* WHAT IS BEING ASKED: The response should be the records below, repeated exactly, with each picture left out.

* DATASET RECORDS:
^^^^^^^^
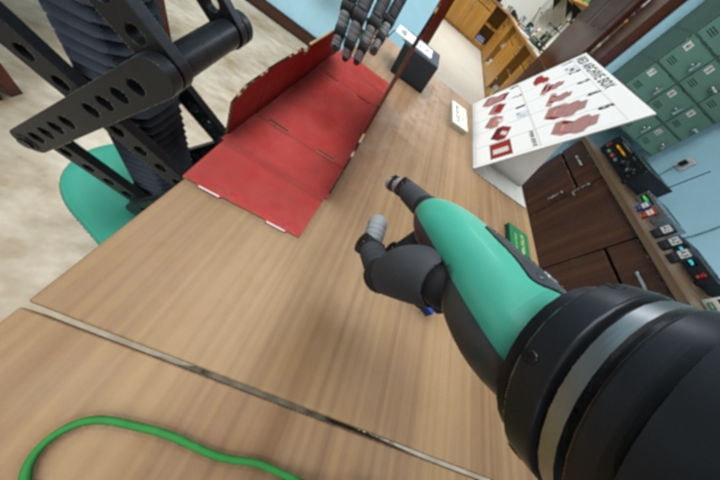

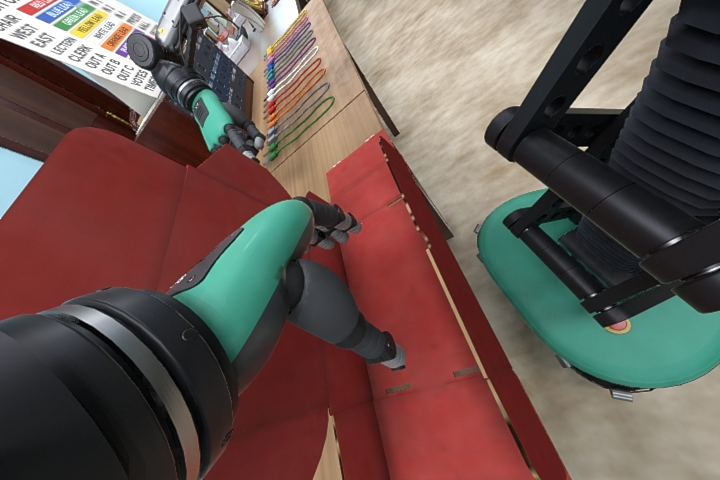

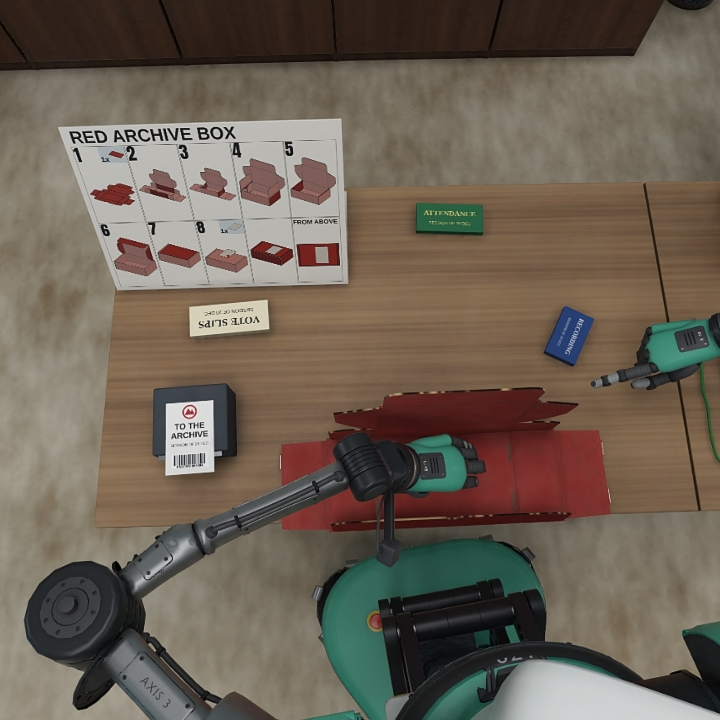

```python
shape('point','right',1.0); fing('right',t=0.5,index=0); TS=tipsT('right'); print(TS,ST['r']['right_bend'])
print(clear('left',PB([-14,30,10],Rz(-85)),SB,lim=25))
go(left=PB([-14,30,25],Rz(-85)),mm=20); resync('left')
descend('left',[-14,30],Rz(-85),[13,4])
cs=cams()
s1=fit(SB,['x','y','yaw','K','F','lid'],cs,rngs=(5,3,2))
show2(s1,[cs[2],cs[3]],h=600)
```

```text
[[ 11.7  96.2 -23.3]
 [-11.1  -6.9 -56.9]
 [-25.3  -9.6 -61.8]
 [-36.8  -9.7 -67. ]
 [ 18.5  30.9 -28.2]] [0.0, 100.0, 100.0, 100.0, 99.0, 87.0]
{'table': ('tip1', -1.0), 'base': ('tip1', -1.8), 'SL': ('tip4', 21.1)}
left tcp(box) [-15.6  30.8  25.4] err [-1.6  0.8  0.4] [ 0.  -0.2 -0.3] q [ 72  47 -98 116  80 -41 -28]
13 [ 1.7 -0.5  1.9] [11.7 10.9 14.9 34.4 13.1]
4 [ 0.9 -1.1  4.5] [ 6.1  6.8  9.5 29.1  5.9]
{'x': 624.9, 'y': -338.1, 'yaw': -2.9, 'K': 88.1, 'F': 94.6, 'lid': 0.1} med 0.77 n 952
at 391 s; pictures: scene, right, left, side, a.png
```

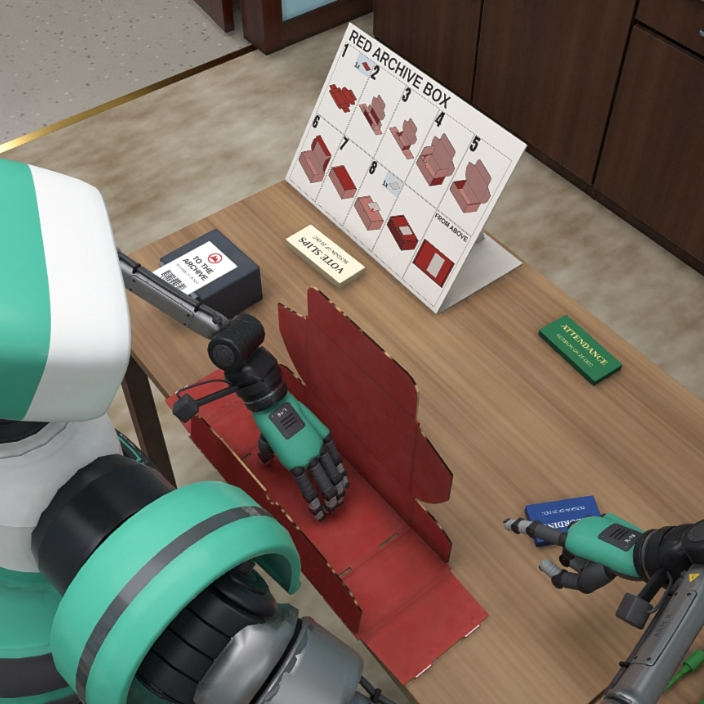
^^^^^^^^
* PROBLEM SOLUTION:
```python
shape('point','right',1.0); fing('right',t=0.5,index=0); TS=tipsT('right'); print(TS,ST['r']['right_bend'])
print(clear('left',PB([-14,30,10],Rz(-85)),SB,lim=25))
go(left=PB([-14,30,25],Rz(-85)),mm=20); resync('left')
descend('left',[-14,30],Rz(-85),[13,4])
cs=cams()
s1=fit(SB,['x','y','yaw','K','F','lid'],cs,rngs=(5,3,2))
show2(s1,[cs[2],cs[3]],h=600)
```

```text
[[ 11.7  96.2 -23.3]
 [-11.1  -6.9 -56.9]
 [-25.3  -9.6 -61.8]
 [-36.8  -9.7 -67. ]
 [ 18.5  30.9 -28.2]] [0.0, 100.0, 100.0, 100.0, 99.0, 87.0]
{'table': ('tip1', -1.0), 'base': ('tip1', -1.8), 'SL': ('tip4', 21.1)}
left tcp(box) [-15.6  30.8  25.4] err [-1.6  0.8  0.4] [ 0.  -0.2 -0.3] q [ 72  47 -98 116  80 -41 -28]
13 [ 1.7 -0.5  1.9] [11.7 10.9 14.9 34.4 13.1]
4 [ 0.9 -1.1  4.5] [ 6.1  6.8  9.5 29.1  5.9]
{'x': 624.9, 'y': -338.1, 'yaw': -2.9, 'K': 88.1, 'F': 94.6, 'lid': 0.1} med 0.77 n 952
at 391 s; pictures: scene, right, left, side, a.png
```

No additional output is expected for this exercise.